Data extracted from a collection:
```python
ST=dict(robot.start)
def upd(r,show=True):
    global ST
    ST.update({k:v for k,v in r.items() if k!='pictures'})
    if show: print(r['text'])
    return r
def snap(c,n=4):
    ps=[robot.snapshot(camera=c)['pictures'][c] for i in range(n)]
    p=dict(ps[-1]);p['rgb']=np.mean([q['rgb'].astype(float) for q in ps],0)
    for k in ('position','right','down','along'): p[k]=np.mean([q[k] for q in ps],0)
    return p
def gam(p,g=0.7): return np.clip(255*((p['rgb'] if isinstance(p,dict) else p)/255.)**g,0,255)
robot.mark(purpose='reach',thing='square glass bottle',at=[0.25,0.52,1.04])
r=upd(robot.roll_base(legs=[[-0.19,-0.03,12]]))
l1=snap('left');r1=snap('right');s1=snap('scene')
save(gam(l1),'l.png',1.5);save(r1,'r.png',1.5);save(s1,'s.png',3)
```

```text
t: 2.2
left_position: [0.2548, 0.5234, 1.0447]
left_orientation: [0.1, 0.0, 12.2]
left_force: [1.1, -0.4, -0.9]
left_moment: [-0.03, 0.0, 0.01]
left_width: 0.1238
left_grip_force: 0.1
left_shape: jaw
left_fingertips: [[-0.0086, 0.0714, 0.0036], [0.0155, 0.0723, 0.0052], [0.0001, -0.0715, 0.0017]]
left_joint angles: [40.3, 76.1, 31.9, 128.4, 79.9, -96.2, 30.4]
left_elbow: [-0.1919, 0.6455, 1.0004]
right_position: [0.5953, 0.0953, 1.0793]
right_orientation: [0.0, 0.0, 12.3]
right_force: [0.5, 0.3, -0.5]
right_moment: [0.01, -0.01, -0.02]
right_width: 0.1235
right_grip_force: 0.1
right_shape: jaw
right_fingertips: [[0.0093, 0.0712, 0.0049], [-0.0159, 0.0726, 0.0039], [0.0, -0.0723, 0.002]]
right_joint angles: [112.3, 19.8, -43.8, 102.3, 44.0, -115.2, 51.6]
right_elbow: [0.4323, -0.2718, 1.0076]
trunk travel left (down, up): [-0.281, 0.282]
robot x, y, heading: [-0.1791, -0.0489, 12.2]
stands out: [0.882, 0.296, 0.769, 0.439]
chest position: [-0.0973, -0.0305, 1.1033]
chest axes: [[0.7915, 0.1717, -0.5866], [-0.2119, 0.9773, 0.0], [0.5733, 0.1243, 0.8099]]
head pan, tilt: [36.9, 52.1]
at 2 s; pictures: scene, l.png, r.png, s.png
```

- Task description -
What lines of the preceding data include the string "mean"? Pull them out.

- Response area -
    p=dict(ps[-1]);p['rgb']=np.mean([q['rgb'].astype(float) for q in ps],0)
    for k in ('position','right','down','along'): p[k]=np.mean([q[k] for q in ps],0)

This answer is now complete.